Recently a client told me that his business was too small to impact properly and that they would never be able to make the business fully accountable. I was surprised as the ideas that we had been discussing about how he could improve and measure impact were not expensive and were definitely not hard work.
This got me thinking about other small NGOs, charities and social enterprises that might be thinking that delivering impact sounds good, but in reality it is more hard work than they can accommodate.
Impact isn’t complicated to measure (at least not at a top-line level). True, I’m always going to tell you about the “gold standard”, but if you’re just a small organisation there are straightforward ways to get an indication of the impact that your activities are having. Even as a “solopreneur” I have found tools and time to get feedback from my clients on how much of a difference I’ve made to their work and their beneficiaries.

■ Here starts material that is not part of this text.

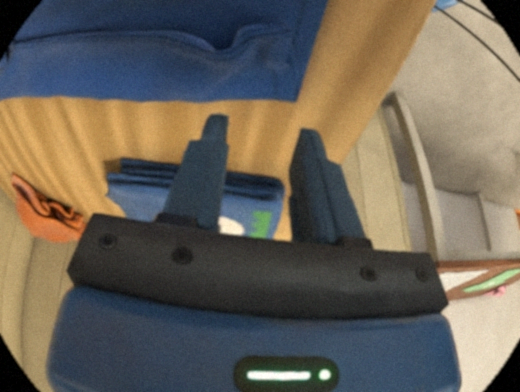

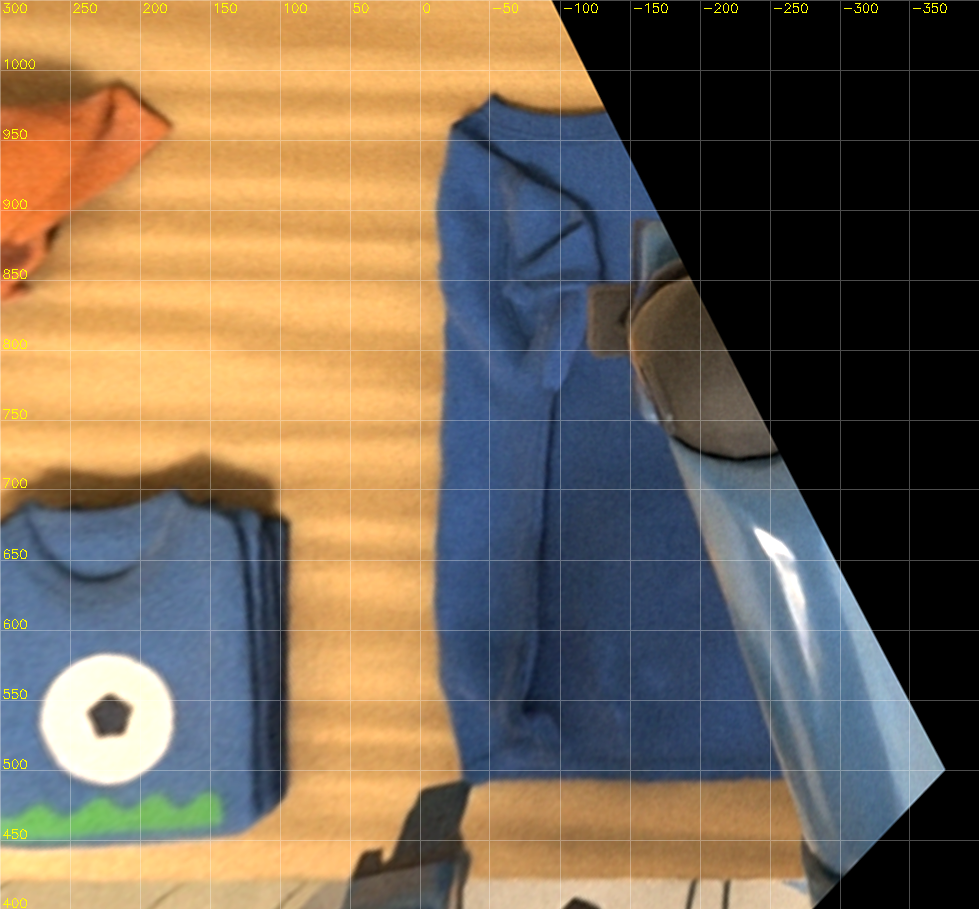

So here are a few key points on how to make sure you’re having the impact that you intend to have:
- Make a register of beneficiaries, participants (with their permission of course);
- Ask for feedback: at the start and end of a course, the start and end of a support session, etc get people to tell you what they think – what they expect to change and what has actually changed;
- Set up online surveys and questionnaires. Once you’ve got these up and running, data collection is straightforward. Most online survey suppliers will also provide the analytics to enable you to interrogate the data without having a degree in statistics;
- Get a group of users or beneficiaries together and get them to talk about their experiences with your intervention;
- Listen to what people tell you and if you need to, think about making changes to what you do as a result of what they tell you – then ask them again;
- Share the results of what people tell you with others in the organisation, especially your board or leaders. This information is so vital to making strategic decisions that they will thank you for this;
- Finally, use this information to plan future interventions that are tailored to your beneficiaries and users.

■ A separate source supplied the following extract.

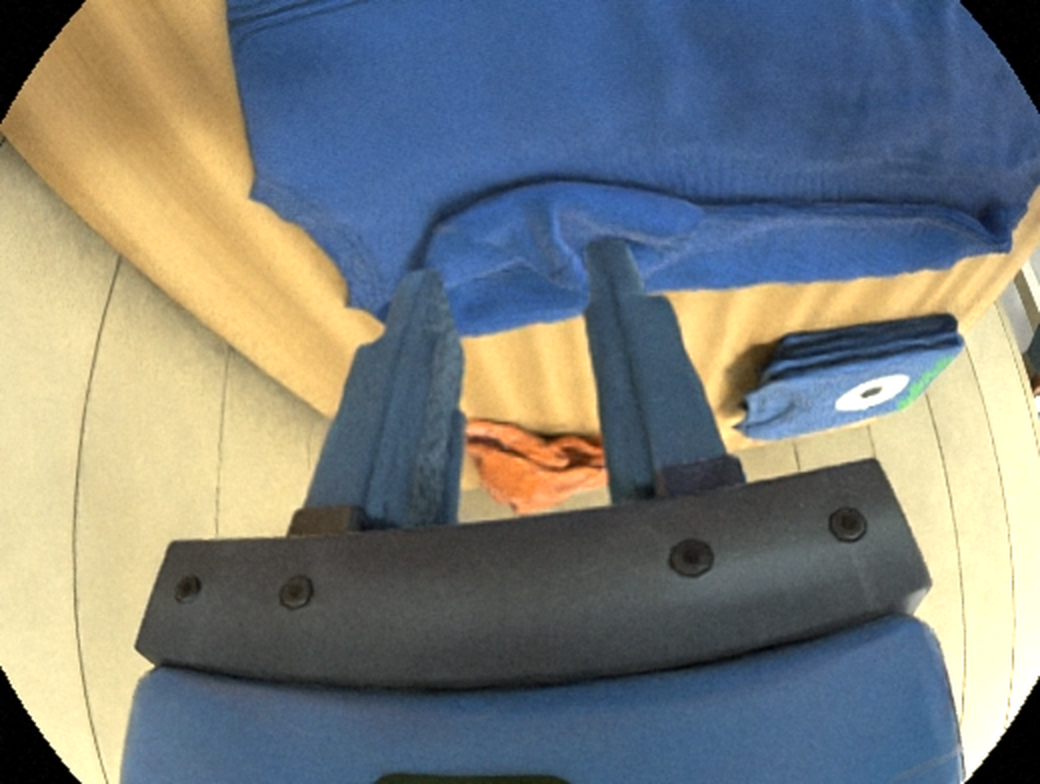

Some of you are going to tell me this is just common sense business R&D, and you’d be right. The principles are the same. The difference though is that for-profit businesses do this to make their product more appealing to customers so that they can make a higher return. You should do this to ensure your “product” is fully tailored to the needs of your “customers”, so that you can make a higher impact.
The more you do, the more you can engage in more complex impact measurement. But you have to start somewhere and you have to start soon. Understanding your impact should be central to your organisation. Otherwise how do you know that you’re making a difference and moving your organisation closer to its long term goal?
Do you find doing impact measurement difficult? Or time consuming? Do you think its all beyond you? What are your experiences with measuring impact?